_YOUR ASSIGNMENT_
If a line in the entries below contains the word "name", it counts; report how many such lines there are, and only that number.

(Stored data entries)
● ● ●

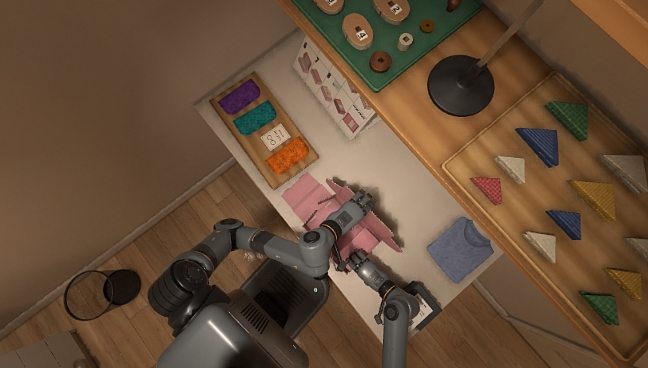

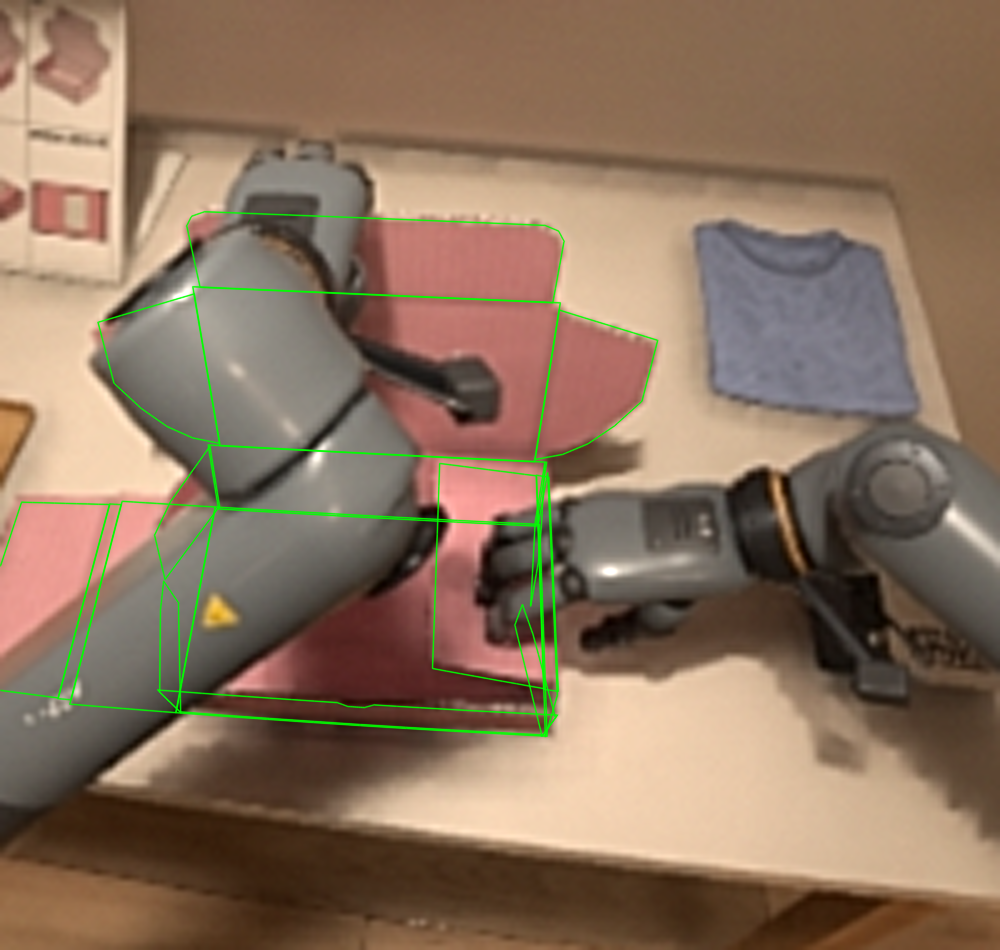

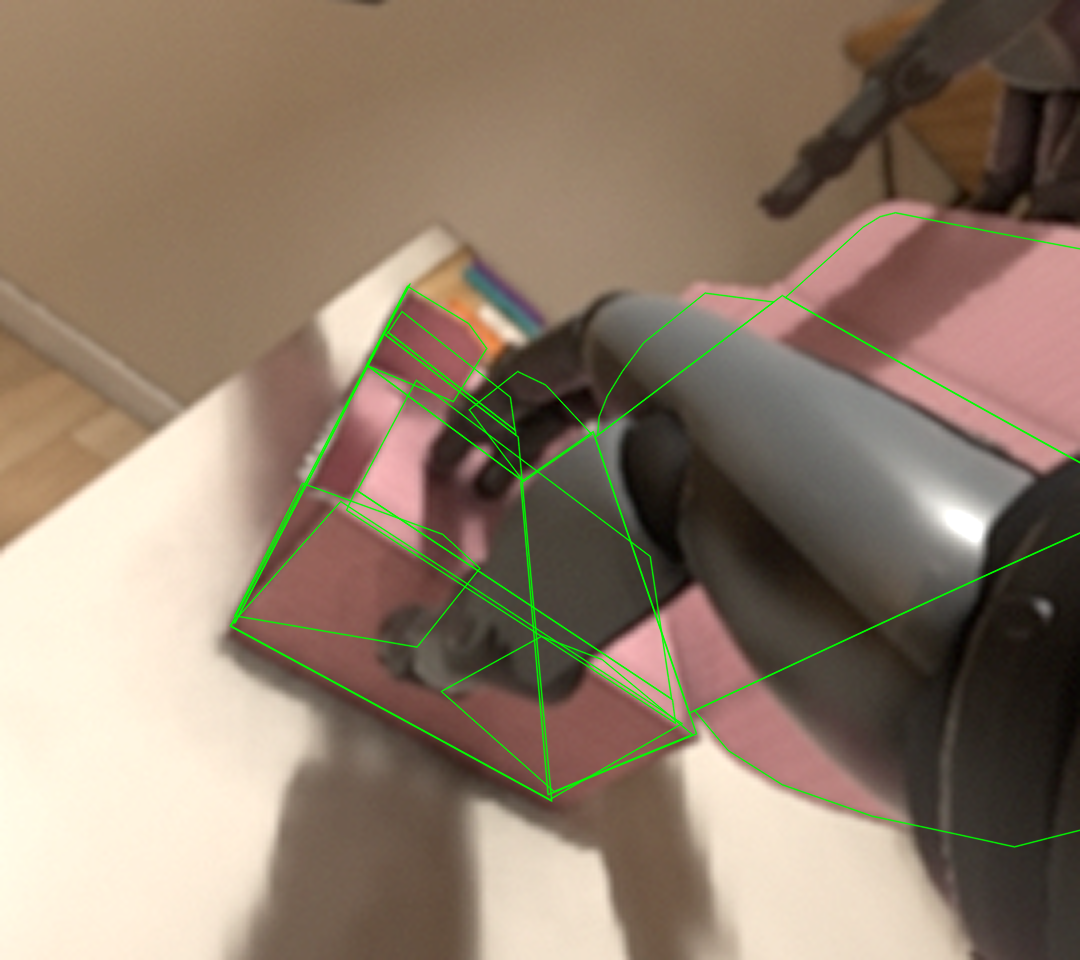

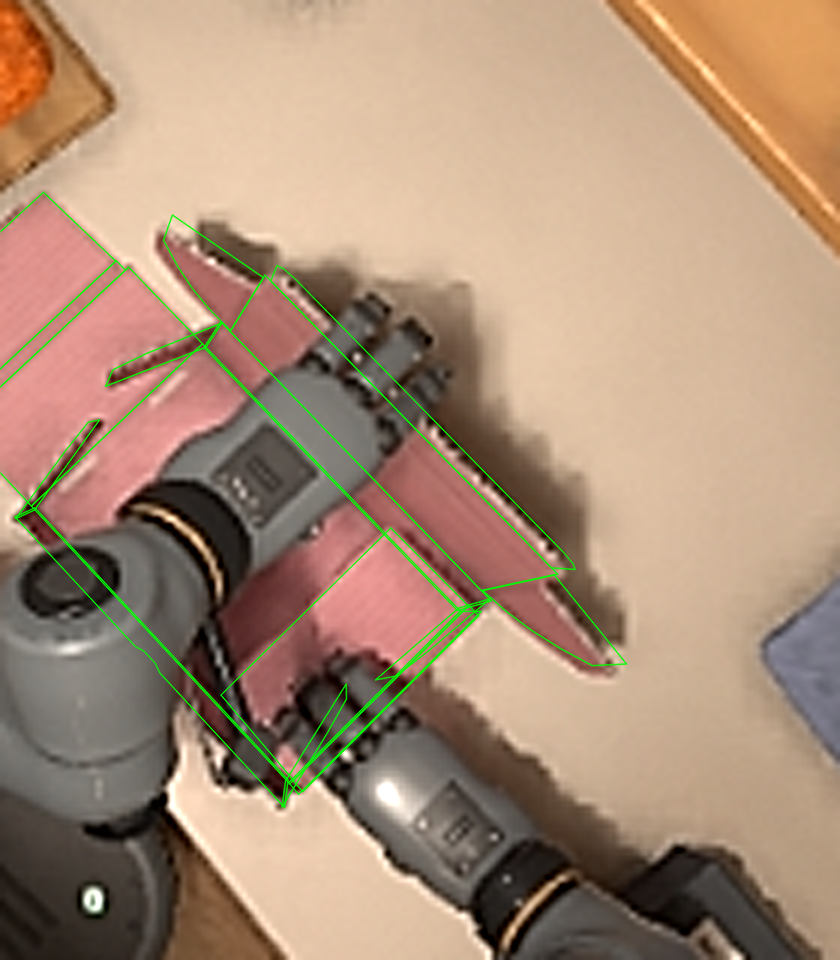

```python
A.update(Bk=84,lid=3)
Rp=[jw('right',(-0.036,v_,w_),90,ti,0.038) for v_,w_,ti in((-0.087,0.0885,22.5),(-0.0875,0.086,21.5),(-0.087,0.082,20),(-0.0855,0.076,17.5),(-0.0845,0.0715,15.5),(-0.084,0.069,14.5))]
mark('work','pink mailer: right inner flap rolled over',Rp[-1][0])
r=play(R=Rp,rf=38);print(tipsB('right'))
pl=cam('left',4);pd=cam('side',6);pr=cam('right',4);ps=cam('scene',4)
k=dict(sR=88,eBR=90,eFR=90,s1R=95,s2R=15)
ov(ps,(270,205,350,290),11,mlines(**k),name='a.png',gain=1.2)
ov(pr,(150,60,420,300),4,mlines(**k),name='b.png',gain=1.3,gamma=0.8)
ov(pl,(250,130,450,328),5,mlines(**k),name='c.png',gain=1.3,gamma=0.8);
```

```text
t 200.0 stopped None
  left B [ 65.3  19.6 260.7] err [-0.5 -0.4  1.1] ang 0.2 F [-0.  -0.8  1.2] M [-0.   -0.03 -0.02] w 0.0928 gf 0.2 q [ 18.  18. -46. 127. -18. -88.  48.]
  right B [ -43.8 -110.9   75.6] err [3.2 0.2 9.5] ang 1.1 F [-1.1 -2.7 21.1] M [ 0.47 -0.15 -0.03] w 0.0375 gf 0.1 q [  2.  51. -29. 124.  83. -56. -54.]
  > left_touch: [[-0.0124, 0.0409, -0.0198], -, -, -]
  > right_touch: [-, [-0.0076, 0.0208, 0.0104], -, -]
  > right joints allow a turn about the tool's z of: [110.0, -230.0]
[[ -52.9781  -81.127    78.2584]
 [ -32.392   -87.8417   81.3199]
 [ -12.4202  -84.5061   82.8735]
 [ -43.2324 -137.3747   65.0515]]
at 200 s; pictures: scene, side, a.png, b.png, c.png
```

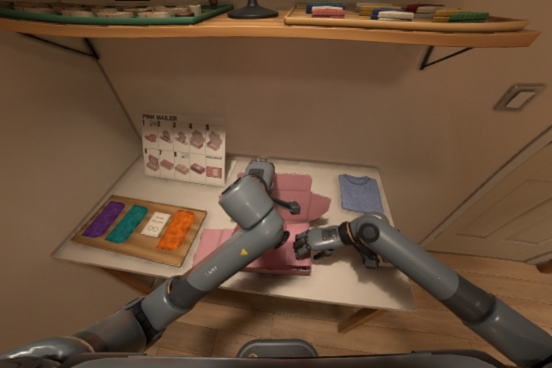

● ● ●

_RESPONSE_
3